Mohamed Hedi Abidellaoui
23 Février 2017•Mise à jour: 24 Février 2017
AA/ Niamey/ Illa Kané
Au moins, dix militaires nigériens, dont un officier, ont été tués et plusieurs autres blessés dans une attaque survenue mercredi dans la localité de Tiliwa (région de Tillabéry), près de la frontière avec le Mali, a appris, jeudi, Anadolu de sources sécuritaires nigériennes.
«C’est un détachement parti en patrouille de reconnaissance qui a été attaqué par des hommes armés, probablement du Mouvement uni pour le Jihad en Afrique de l’Ouest (MUJAO). Pour l’heure, on déplore la mort d’une dizaine de nos militaires et plusieurs autres ont été blessés», a déclaré à Anadolu une source sécuritaire, sous couvert d’anonymat.
Une autre source sécuritaire, exigeant également l'anonymat, a affirmé que sept des onze véhicules de l’armée nigérienne ont été emportés par les assaillants qui auraient détruit les quatre autres. A 11h00 GMT, jeudi, aucune déclaration n’a été faite par le gouvernement nigérien par rapport à cette attaque.

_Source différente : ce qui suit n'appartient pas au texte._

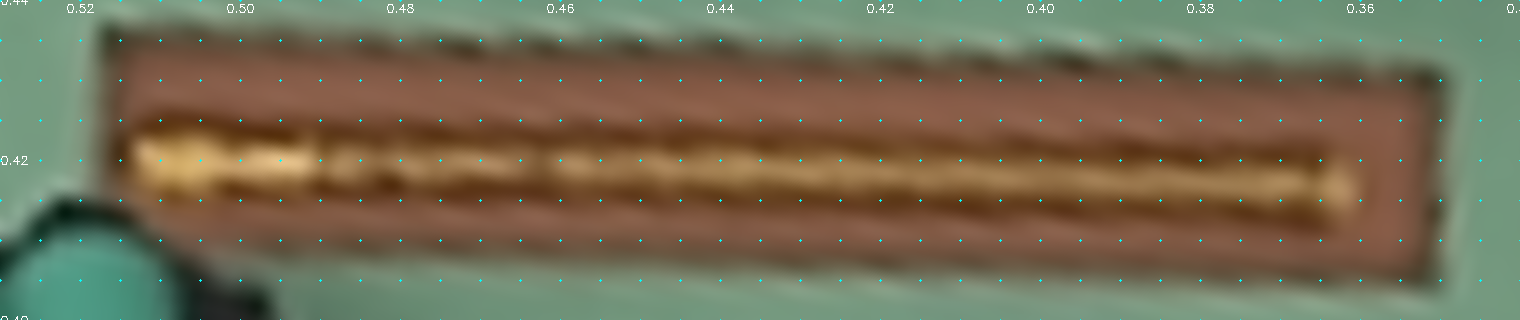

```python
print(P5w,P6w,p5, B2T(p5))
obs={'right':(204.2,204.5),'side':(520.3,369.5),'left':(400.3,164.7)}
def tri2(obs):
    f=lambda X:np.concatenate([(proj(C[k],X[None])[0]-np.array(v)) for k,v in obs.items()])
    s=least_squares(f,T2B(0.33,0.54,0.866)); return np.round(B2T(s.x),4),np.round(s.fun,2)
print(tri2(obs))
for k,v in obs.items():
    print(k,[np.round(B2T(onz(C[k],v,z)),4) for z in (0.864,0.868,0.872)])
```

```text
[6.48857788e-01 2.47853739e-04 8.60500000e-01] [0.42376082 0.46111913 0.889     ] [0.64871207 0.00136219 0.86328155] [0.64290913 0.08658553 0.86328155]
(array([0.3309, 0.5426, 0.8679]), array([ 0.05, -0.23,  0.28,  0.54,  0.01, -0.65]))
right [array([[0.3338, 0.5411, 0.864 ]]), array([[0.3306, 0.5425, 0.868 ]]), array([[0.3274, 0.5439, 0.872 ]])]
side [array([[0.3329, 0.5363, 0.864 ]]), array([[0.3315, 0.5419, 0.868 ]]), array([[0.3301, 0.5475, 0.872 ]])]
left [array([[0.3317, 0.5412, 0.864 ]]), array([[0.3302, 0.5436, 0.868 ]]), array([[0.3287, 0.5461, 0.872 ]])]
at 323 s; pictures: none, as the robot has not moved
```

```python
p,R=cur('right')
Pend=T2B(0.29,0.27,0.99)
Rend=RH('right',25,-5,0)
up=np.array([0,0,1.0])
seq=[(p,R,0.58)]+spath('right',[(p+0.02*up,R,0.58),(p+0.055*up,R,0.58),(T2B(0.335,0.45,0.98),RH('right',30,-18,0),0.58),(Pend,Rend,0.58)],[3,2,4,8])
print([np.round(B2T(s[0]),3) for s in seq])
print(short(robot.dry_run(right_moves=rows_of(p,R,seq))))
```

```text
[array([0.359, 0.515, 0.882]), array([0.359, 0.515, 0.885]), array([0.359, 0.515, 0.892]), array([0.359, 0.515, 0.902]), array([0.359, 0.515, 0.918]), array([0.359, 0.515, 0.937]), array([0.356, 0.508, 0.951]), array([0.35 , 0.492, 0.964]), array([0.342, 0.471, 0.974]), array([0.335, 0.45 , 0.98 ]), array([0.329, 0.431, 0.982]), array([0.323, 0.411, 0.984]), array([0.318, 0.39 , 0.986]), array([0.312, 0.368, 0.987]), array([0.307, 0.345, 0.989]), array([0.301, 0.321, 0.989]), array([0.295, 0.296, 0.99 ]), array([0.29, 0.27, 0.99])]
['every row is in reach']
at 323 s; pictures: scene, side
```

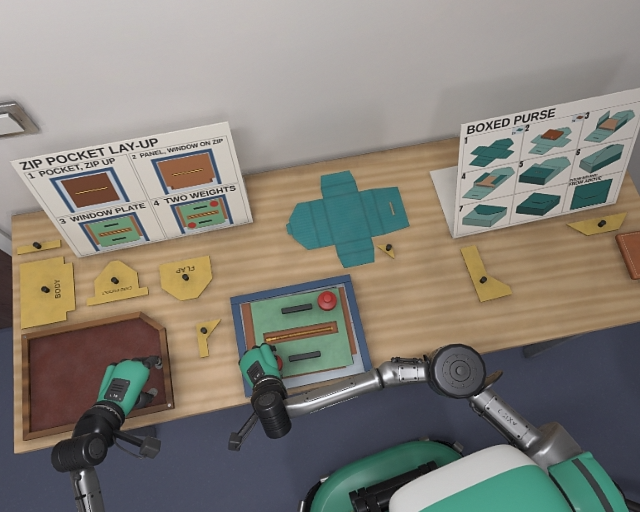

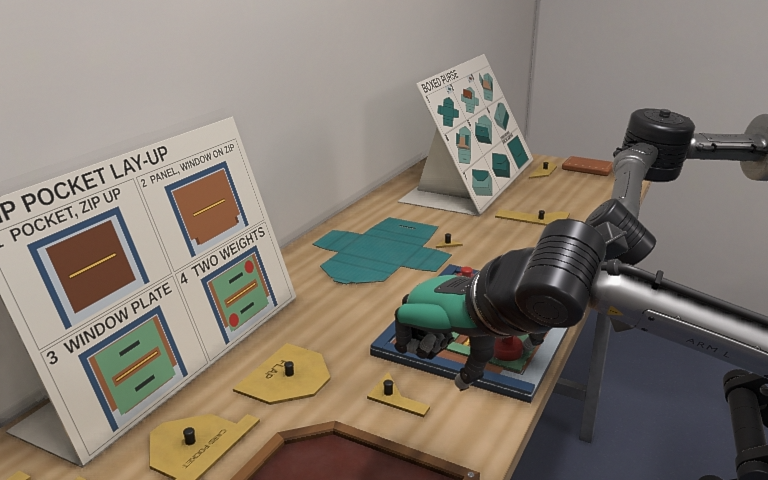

Le 8 novembre dernier, une autre attaque attribuée aux mêmes éléments du MUJAO avait eu lieu dans la même zone frontalière entre le Niger et le Mali. Elle avait visé le poste militaire de la localité de Banibangou et coûté la vie à au moins cinq soldats nigériens.
En plus de celle sur sa frontière avec le Mali, le Niger fait aussi face à une autre insécurité grandissante dans sa partie sud-est, notamment dans la région de Diffa victime, depuis 2015, des attaques répétées de Boko Haram.
Dans son rapport 2016 publié mercredi et dont Anadolu a eu copie, l’Association internationale de défense des droits de l’Homme Amnesty International a fait cas de «violations des droits de l’Homme» en rapport avec les attaques de Boko Haram. «Plus de 300.000 personnes avaient besoin d’aide humanitaire en raison de ce conflit (les attaques de Boko Haram, Ndlr) et du maintien de l’état d’urgence dans la région de Diffa».
Dans la même perspective, l’ONG déplore : « Plus de 1 400 personnes soupçonnées d’appartenir à Boko Haram étaient en prison. La plupart étaient placées en détention provisoire pendant de longues périodes, dans de mauvaises conditions, et risquaient d’être torturées».
La même ONG a indiqué que «le centre de détention de Koutoukalé (la principale prison de haute de sécurité située à une cinquantaine de kilomètres à l’ouest de Niamey, Ndlr) a accueilli plus du double de sa capacité de 250 détenus, dont 400 membres présumés de Boko Haram».
Amnesty International s’est aussi inquiétée des «disparitions forcées» de huit autres personnes arrêtées par les forces de sécurité nigériennes au mois de mai 2015. Les intéressés ont été arrêtés à N’Guigmi, dans la région de Diffa. « Les demandes des familles, qui voulaient savoir où se trouvaient leurs proches, sont restées sans réponse», a soutenu l’ONG.
Le gouvernement nigérien n’a pas encore réagi à ce rapport d’Amnesty International.